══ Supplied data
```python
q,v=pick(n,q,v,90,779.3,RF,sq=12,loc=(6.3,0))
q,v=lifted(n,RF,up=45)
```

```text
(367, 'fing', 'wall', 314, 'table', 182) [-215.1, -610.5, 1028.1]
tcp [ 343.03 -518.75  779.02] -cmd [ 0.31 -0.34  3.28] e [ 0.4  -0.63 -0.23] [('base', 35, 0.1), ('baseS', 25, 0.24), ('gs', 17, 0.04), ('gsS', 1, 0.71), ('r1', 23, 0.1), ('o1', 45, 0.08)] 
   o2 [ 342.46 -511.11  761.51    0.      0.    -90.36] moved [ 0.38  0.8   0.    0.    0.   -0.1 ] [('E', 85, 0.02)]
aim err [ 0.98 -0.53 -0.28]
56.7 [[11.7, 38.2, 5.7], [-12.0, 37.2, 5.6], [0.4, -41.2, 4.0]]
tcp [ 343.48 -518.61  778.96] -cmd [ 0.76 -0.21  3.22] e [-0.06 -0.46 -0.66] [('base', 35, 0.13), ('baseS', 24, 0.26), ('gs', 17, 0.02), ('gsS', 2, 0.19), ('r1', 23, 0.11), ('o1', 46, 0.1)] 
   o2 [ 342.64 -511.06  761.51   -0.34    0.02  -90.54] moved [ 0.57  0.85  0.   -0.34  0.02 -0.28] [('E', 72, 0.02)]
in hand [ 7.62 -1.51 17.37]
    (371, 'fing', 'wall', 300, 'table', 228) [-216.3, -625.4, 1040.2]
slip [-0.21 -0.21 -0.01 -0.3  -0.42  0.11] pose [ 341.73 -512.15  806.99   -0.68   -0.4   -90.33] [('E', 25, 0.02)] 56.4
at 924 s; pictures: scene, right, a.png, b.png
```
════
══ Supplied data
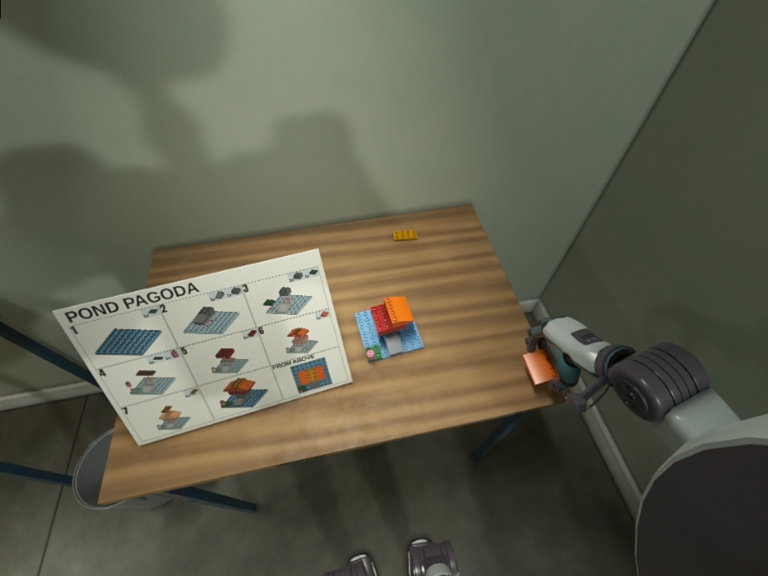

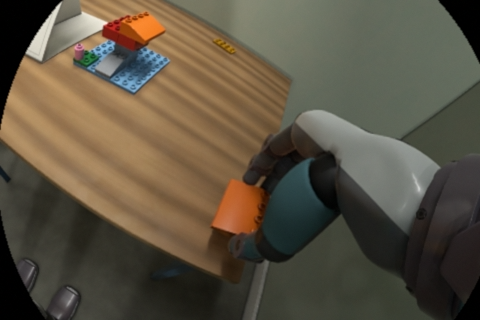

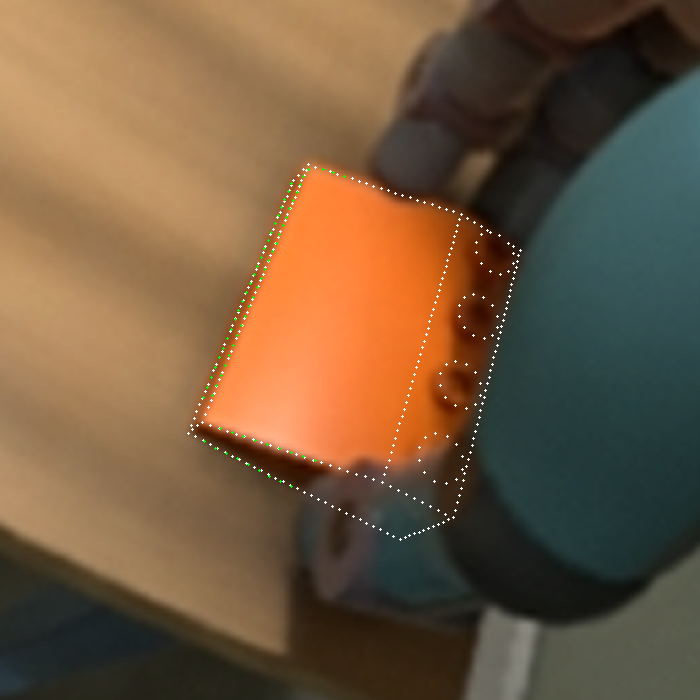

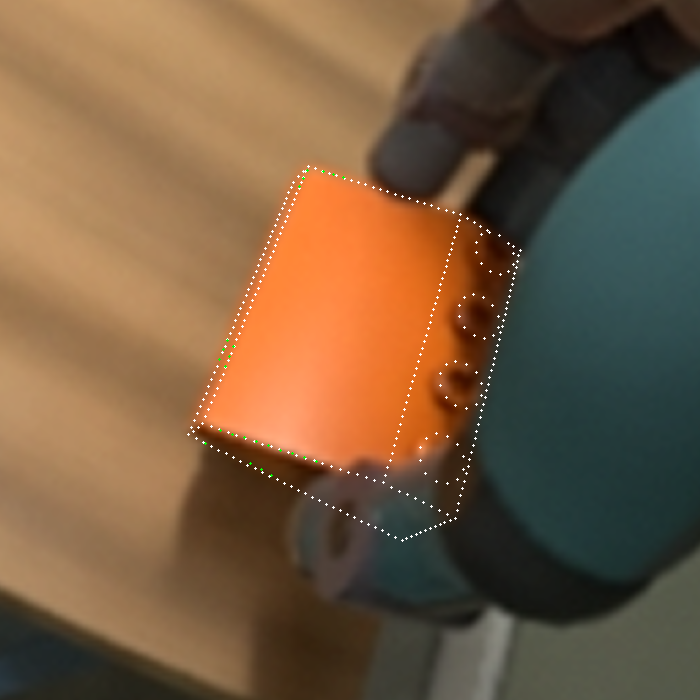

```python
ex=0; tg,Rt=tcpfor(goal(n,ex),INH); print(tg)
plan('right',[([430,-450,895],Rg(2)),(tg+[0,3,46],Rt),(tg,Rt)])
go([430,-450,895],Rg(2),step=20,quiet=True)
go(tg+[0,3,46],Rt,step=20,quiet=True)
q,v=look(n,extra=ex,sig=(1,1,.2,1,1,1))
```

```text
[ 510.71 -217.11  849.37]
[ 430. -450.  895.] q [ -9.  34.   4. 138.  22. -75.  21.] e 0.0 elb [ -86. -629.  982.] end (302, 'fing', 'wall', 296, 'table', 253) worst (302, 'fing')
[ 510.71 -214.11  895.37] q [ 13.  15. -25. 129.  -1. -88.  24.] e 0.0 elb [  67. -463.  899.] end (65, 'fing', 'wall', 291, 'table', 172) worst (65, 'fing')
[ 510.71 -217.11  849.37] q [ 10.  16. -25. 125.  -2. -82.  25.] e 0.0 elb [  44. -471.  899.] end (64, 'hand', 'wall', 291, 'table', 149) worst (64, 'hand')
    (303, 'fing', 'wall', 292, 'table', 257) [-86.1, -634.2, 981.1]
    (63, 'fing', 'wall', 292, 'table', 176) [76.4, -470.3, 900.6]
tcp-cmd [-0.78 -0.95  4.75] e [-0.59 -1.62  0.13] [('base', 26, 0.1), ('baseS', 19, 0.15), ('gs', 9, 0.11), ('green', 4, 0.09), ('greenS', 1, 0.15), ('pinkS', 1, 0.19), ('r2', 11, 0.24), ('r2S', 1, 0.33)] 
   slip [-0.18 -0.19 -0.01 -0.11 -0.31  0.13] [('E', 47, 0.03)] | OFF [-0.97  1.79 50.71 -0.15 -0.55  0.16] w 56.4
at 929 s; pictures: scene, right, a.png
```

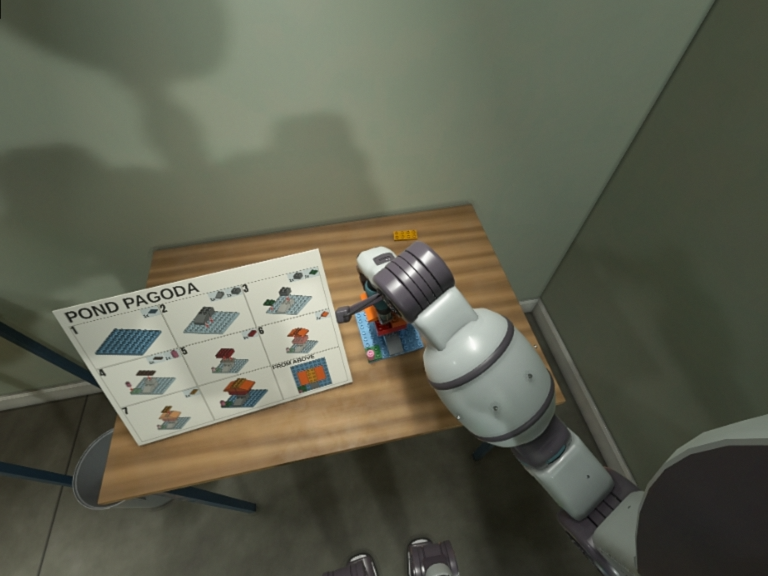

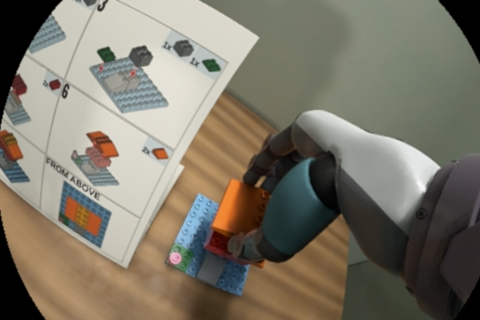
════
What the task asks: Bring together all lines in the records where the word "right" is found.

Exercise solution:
at 924 s; pictures: scene, right, a.png, b.png
plan('right',[([430,-450,895],Rg(2)),(tg+[0,3,46],Rt),(tg,Rt)])
at 929 s; pictures: scene, right, a.png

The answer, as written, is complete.